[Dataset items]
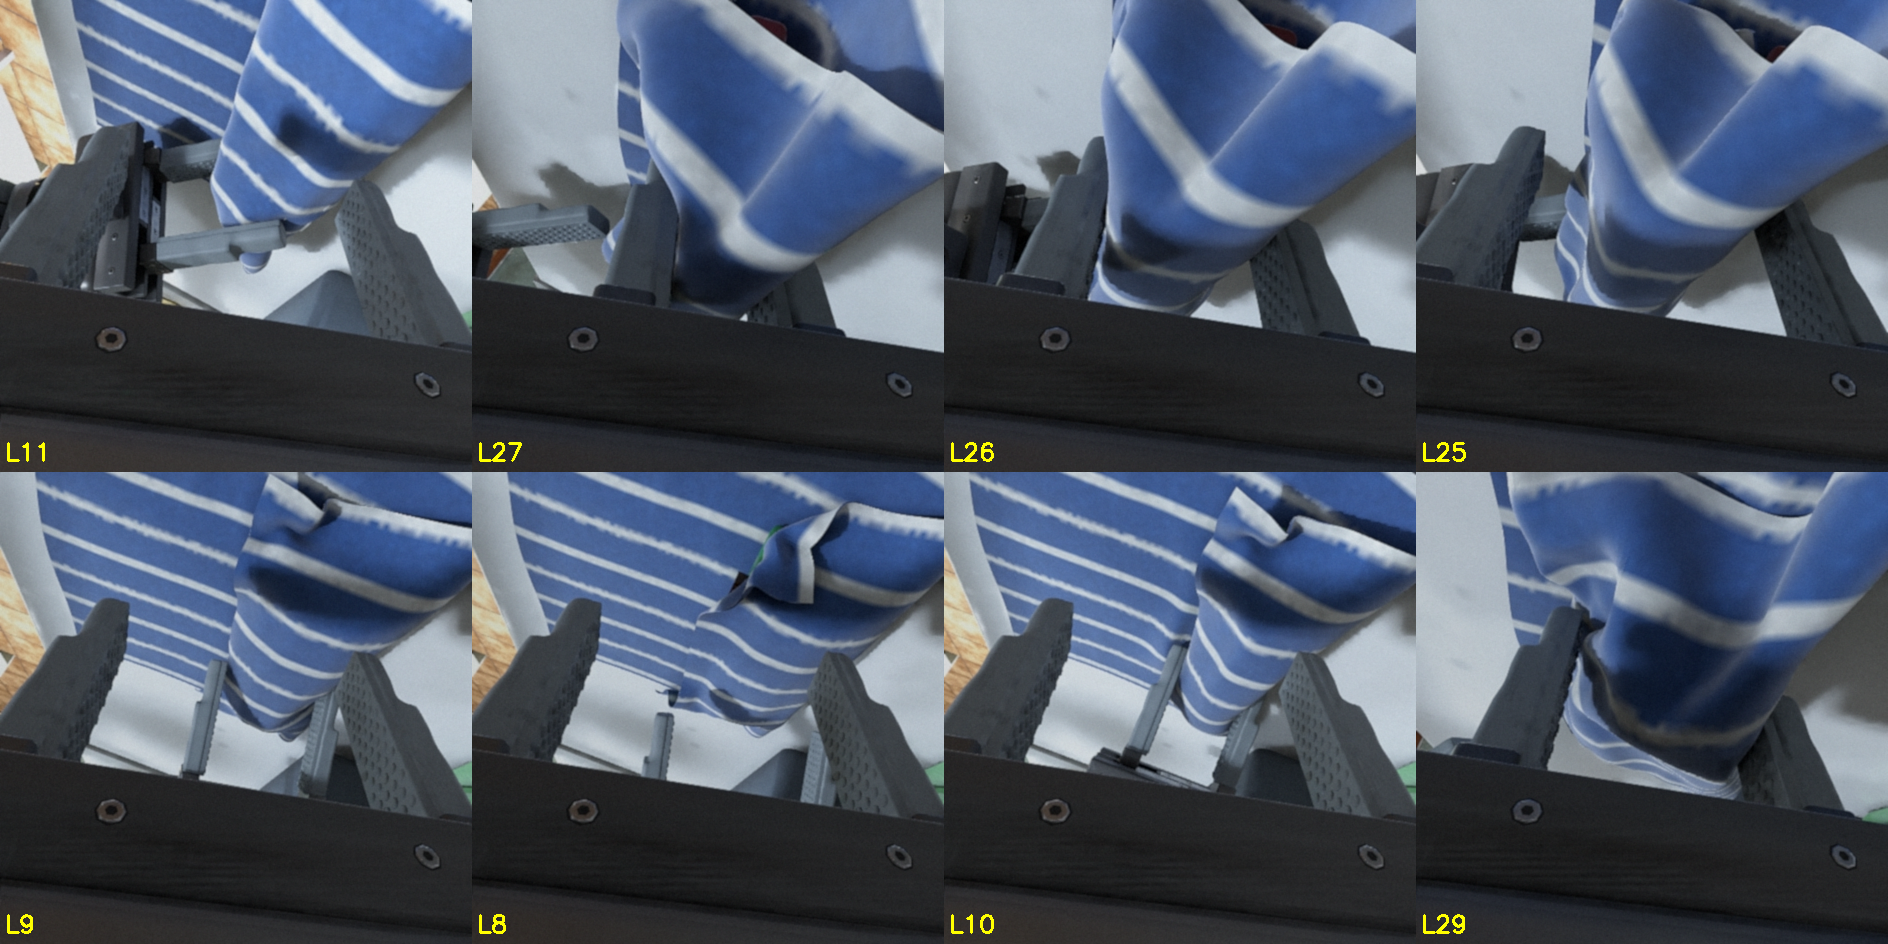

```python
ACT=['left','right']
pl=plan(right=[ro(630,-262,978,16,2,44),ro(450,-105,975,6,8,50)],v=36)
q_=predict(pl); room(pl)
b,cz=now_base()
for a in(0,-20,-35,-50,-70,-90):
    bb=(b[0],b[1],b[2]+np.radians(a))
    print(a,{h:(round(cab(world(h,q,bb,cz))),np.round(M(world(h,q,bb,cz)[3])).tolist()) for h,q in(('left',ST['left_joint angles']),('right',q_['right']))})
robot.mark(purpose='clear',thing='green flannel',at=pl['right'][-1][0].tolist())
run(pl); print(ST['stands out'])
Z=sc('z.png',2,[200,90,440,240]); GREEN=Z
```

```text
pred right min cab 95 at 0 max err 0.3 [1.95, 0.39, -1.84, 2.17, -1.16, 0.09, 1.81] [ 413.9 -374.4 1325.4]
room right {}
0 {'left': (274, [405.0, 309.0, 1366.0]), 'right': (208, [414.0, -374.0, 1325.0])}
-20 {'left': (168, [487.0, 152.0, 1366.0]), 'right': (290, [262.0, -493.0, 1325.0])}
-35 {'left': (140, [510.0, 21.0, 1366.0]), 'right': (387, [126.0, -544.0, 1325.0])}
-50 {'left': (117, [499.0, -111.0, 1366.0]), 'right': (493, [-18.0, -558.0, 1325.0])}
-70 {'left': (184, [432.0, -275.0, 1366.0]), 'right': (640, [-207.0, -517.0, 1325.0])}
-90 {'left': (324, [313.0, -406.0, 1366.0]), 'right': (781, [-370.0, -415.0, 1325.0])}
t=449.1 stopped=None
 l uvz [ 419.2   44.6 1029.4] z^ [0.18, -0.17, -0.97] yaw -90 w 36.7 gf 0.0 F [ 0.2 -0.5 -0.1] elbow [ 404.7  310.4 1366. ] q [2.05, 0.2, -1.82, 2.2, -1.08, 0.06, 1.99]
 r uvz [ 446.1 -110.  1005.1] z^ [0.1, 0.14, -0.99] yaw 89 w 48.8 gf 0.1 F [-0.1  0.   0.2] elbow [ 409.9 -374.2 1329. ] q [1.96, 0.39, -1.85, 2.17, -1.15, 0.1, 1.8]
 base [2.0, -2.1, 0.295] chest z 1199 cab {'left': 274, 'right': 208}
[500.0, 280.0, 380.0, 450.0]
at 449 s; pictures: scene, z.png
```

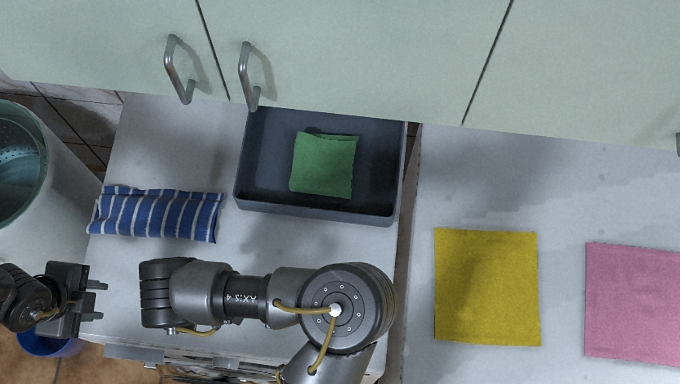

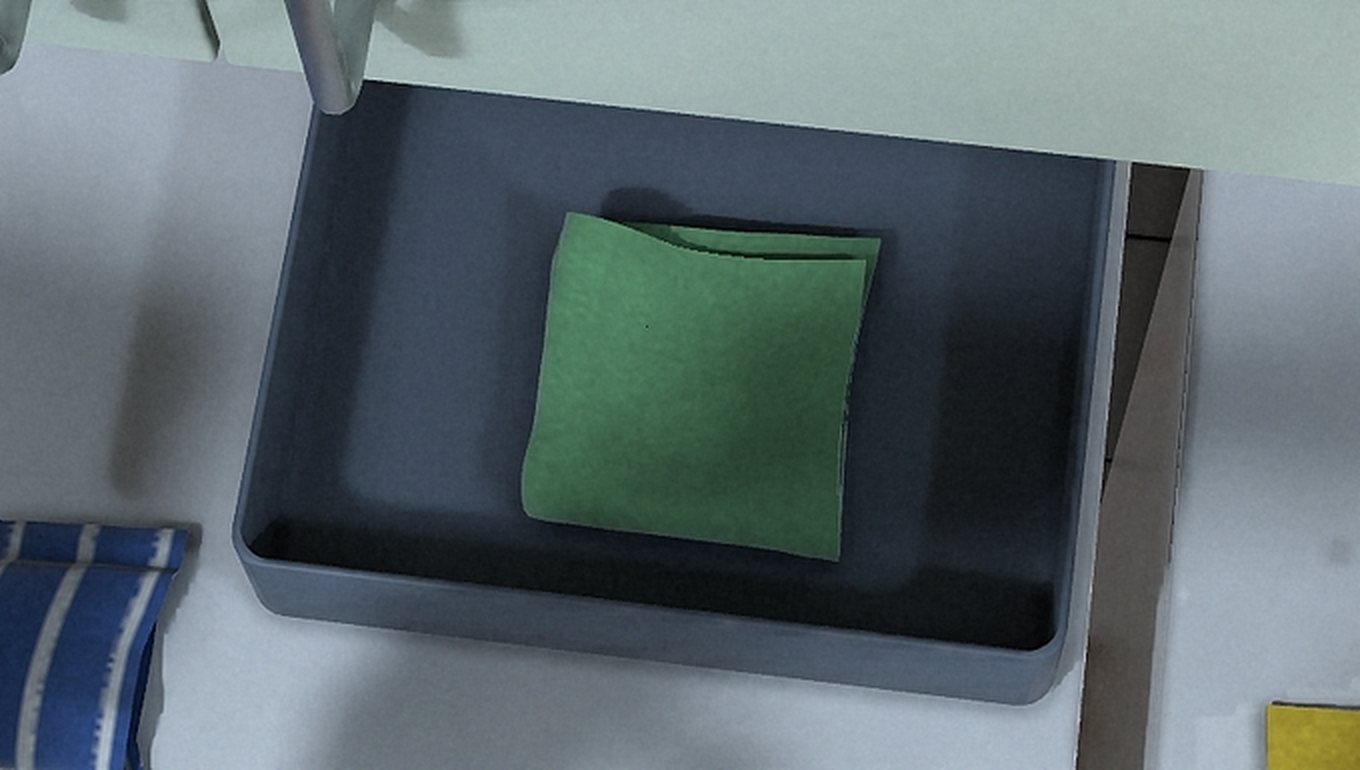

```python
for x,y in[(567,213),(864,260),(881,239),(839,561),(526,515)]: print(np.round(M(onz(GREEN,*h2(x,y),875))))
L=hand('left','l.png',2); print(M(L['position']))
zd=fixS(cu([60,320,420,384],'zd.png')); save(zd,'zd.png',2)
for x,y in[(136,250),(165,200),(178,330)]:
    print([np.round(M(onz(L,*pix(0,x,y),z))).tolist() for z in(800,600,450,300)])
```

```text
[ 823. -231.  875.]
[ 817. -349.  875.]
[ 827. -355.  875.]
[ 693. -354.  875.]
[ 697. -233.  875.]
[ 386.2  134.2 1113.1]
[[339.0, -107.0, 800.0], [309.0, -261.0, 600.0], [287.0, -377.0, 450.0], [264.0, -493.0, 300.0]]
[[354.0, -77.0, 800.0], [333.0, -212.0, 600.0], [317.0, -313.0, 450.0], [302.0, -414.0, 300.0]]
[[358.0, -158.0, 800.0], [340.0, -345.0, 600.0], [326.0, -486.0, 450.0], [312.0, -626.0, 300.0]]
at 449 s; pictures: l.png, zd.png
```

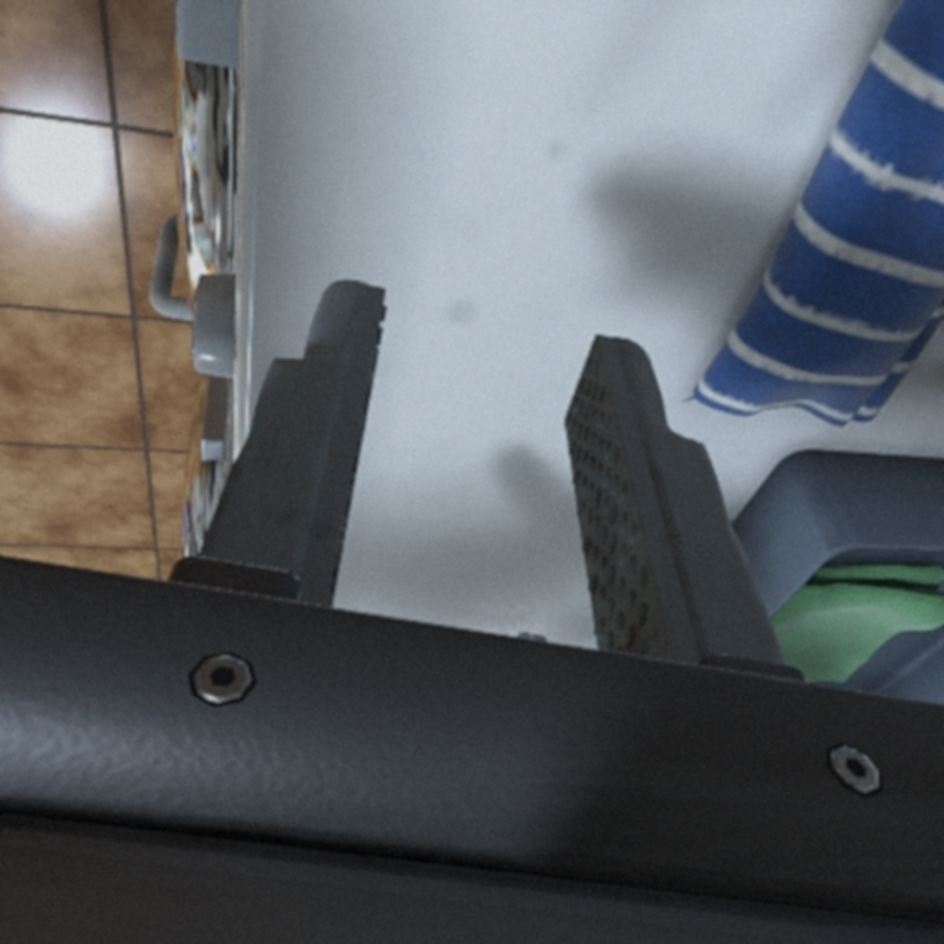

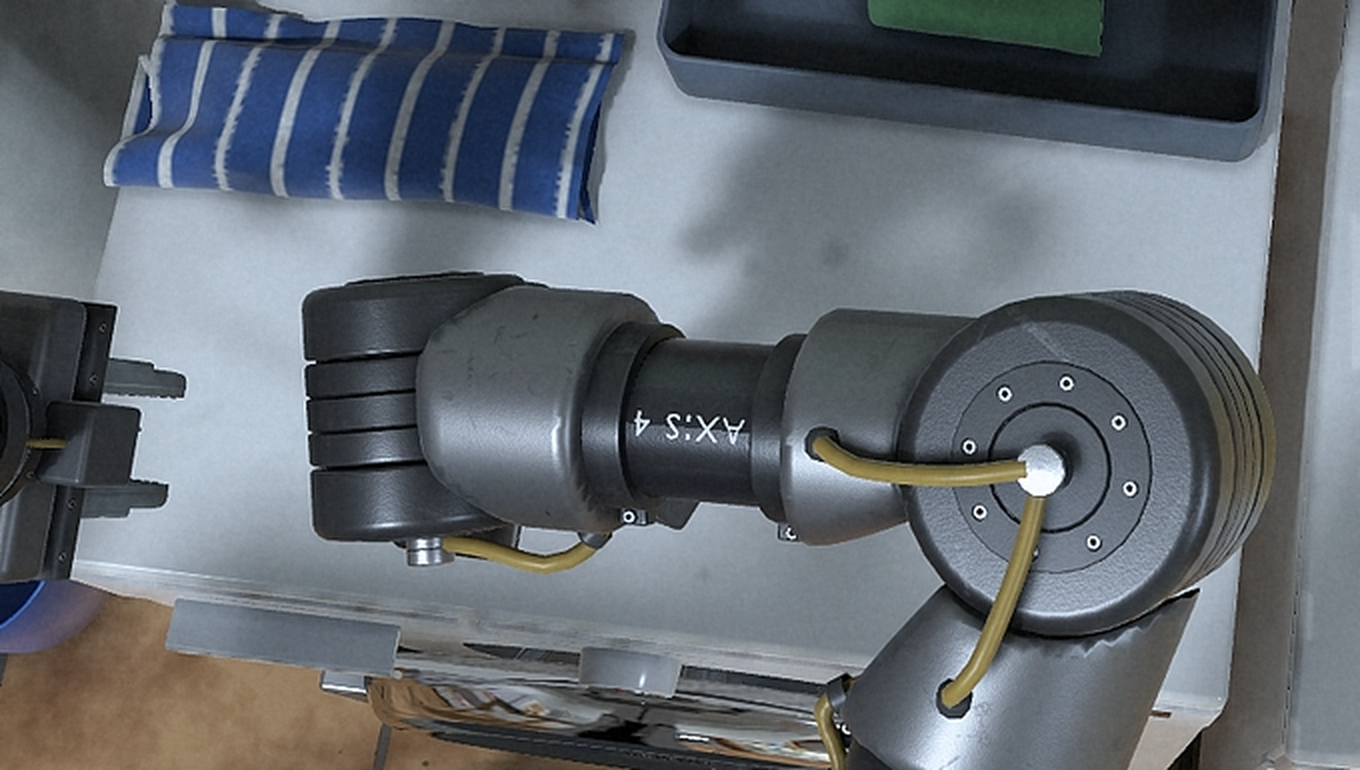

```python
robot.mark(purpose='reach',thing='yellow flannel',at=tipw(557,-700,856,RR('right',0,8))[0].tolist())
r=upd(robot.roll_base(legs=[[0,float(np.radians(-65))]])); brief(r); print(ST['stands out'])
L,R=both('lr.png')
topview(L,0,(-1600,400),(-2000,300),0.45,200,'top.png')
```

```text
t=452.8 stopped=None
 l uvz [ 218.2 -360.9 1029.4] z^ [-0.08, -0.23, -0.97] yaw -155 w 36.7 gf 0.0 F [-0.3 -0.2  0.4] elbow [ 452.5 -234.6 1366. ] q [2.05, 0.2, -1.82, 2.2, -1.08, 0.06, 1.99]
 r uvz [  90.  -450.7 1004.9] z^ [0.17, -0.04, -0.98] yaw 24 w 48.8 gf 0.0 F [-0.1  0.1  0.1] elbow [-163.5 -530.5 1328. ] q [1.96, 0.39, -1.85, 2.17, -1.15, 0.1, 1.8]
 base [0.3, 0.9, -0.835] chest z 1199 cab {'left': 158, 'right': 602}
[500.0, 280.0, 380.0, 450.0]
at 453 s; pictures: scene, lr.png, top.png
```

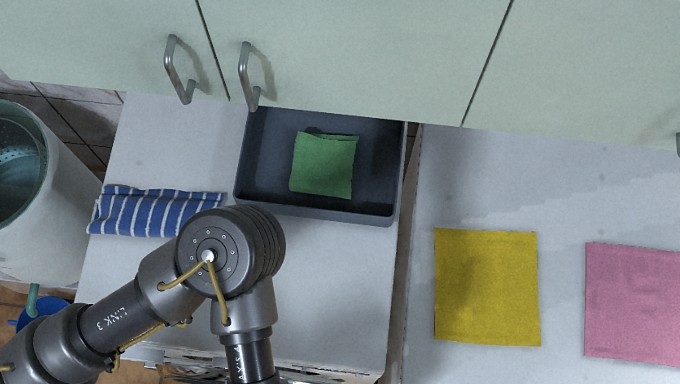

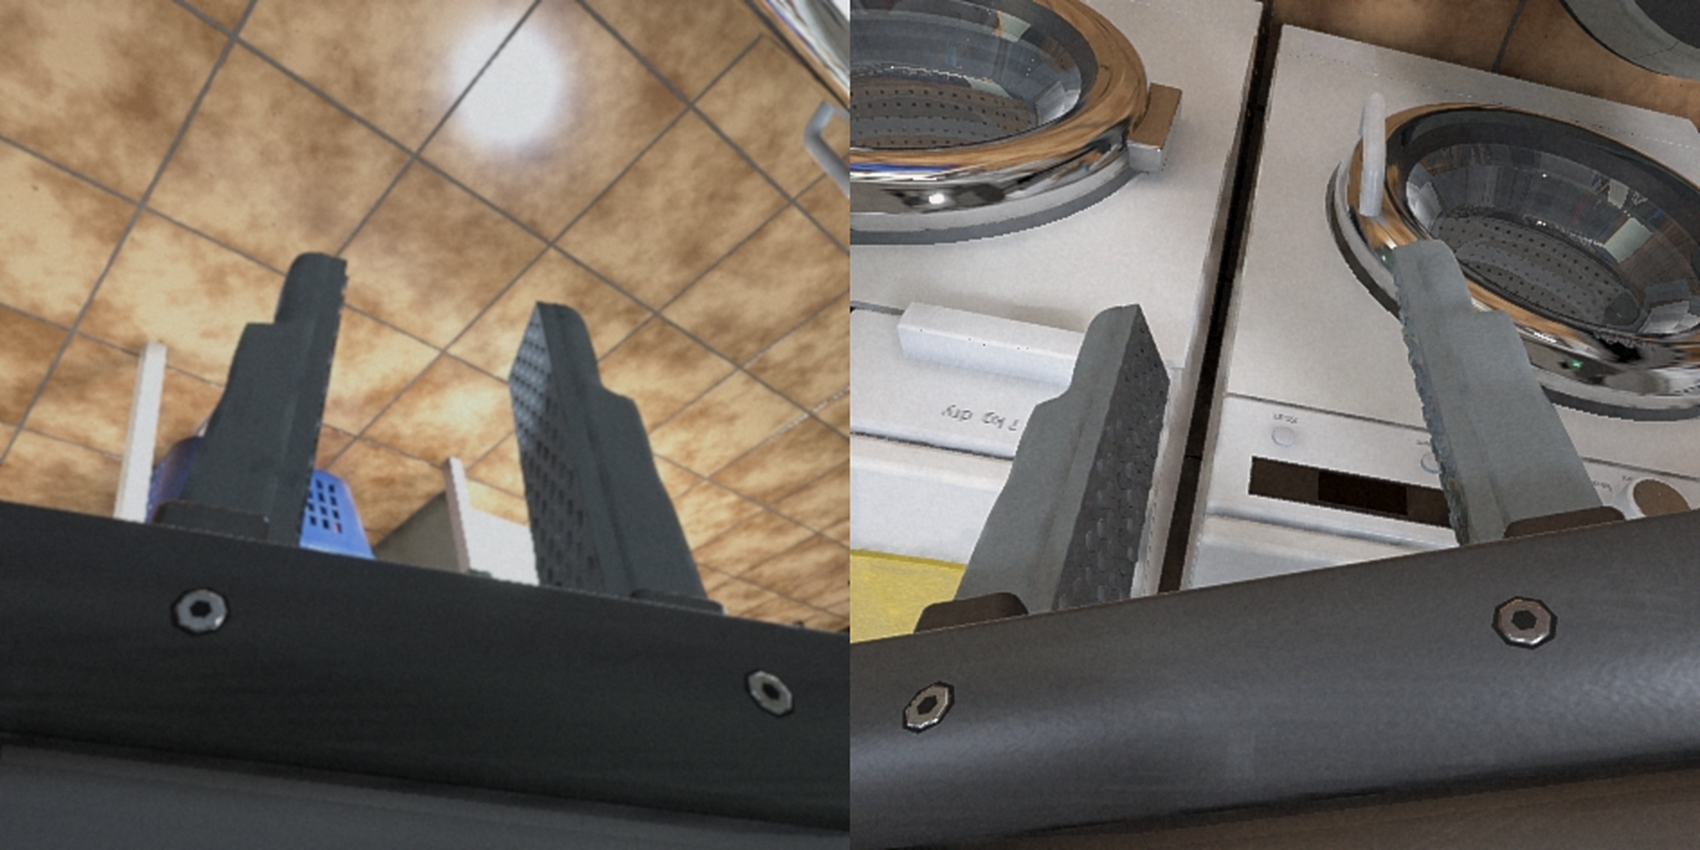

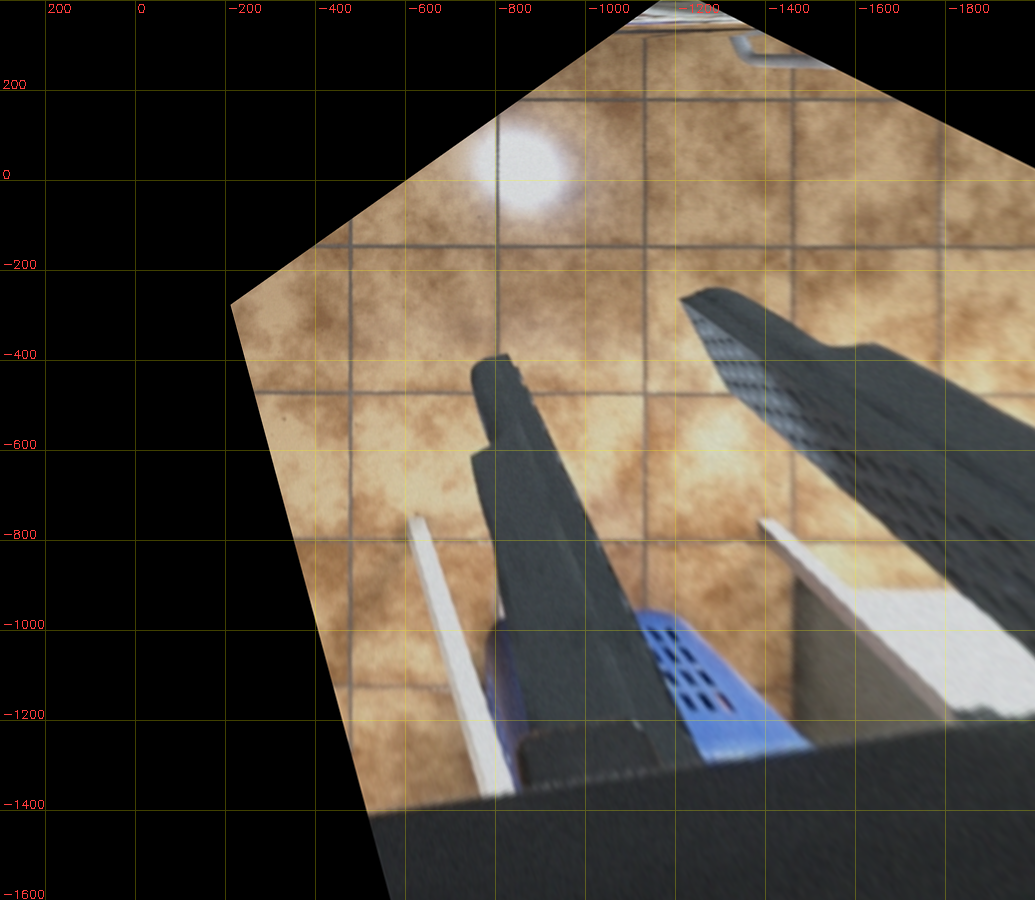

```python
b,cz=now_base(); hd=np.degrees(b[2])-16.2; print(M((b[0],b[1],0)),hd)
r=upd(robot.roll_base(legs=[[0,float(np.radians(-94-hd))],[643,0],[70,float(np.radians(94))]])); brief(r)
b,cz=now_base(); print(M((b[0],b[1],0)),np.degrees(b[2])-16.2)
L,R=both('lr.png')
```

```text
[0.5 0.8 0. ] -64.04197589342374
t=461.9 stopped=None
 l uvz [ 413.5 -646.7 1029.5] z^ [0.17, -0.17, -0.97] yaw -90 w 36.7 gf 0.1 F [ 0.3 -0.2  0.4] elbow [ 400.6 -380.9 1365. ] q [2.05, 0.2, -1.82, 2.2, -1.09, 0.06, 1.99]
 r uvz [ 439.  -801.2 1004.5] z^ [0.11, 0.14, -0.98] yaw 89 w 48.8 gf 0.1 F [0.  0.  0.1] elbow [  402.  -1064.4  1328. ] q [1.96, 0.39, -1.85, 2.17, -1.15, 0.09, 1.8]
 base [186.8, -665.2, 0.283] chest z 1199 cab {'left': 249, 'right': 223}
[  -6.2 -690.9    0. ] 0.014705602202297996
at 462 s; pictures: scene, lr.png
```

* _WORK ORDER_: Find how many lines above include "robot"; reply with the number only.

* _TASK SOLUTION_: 4